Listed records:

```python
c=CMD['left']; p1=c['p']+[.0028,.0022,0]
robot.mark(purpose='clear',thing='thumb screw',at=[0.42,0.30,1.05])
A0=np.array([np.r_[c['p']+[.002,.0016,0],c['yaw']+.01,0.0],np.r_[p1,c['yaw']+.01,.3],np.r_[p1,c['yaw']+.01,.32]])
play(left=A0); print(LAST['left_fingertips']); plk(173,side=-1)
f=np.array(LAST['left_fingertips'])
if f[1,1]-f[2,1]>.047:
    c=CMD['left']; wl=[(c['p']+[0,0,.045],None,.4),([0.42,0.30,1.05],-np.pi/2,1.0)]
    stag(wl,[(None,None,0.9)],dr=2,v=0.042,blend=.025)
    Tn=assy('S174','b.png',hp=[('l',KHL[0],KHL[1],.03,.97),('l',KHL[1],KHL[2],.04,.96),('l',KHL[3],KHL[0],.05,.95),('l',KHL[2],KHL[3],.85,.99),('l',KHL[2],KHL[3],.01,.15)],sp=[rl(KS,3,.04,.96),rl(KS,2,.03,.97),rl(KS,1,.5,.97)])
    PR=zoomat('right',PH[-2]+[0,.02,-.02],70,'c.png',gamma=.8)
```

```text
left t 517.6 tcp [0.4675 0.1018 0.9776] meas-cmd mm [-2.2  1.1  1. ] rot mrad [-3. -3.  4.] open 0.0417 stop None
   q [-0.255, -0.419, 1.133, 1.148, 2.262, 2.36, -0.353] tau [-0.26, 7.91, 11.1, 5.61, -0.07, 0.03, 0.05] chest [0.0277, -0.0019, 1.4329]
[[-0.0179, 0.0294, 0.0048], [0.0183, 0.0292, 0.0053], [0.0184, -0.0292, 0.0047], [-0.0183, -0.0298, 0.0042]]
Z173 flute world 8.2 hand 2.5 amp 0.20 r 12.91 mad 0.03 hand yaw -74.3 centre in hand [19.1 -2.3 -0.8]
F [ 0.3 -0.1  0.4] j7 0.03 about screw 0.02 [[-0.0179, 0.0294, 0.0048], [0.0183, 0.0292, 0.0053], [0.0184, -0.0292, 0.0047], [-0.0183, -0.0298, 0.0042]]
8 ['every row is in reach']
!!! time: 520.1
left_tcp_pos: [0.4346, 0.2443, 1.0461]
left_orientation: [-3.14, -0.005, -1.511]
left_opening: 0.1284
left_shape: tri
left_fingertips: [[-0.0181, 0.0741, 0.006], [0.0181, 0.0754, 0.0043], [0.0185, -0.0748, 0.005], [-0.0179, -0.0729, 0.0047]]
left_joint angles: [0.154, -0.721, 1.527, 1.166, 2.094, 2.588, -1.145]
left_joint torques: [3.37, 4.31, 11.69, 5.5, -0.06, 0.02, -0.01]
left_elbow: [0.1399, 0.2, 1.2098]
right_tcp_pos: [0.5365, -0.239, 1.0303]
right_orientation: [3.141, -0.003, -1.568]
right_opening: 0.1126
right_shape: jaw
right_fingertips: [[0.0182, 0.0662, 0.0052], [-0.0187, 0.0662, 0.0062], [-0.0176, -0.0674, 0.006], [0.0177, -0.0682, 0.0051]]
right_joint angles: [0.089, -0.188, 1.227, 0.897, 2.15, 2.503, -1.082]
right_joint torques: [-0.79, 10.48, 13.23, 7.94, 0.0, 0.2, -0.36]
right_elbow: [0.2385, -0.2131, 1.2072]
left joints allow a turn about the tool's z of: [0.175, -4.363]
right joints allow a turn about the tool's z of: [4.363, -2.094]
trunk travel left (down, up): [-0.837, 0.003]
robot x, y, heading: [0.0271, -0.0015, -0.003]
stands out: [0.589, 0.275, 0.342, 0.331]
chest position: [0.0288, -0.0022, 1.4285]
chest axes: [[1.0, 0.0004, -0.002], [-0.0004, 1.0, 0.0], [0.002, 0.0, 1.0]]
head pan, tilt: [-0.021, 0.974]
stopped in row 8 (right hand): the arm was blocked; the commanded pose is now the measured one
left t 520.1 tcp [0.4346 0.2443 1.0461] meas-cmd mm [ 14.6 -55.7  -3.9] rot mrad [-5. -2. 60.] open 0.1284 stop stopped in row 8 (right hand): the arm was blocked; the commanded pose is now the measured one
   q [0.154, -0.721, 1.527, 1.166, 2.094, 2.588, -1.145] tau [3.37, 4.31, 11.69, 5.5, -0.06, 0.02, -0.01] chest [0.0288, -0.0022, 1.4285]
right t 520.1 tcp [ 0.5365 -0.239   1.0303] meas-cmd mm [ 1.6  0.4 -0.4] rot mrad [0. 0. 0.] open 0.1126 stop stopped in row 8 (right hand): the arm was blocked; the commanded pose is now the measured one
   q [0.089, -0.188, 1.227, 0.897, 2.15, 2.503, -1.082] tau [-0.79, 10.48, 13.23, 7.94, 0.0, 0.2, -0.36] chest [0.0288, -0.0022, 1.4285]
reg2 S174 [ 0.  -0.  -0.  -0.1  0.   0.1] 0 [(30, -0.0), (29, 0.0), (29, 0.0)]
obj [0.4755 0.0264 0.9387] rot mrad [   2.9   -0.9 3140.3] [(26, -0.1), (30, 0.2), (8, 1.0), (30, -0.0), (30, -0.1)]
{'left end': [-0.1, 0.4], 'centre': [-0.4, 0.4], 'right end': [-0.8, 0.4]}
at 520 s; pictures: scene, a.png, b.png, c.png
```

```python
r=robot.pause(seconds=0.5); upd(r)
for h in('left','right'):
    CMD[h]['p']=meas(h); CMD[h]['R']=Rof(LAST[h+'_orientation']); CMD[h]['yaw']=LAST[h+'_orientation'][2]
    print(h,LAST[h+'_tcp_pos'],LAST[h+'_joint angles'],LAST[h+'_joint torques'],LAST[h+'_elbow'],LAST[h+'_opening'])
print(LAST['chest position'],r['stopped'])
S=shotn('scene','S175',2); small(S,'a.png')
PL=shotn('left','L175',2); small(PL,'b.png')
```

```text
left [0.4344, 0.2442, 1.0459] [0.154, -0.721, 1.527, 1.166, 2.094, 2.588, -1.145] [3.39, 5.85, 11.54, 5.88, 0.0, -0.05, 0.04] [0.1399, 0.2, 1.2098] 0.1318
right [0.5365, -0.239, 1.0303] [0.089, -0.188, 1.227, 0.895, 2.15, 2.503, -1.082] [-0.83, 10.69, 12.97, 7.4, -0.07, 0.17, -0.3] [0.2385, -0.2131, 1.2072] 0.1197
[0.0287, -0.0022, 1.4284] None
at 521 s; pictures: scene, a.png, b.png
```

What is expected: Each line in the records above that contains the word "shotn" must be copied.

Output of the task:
S=shotn('scene','S175',2); small(S,'a.png')
PL=shotn('left','L175',2); small(PL,'b.png')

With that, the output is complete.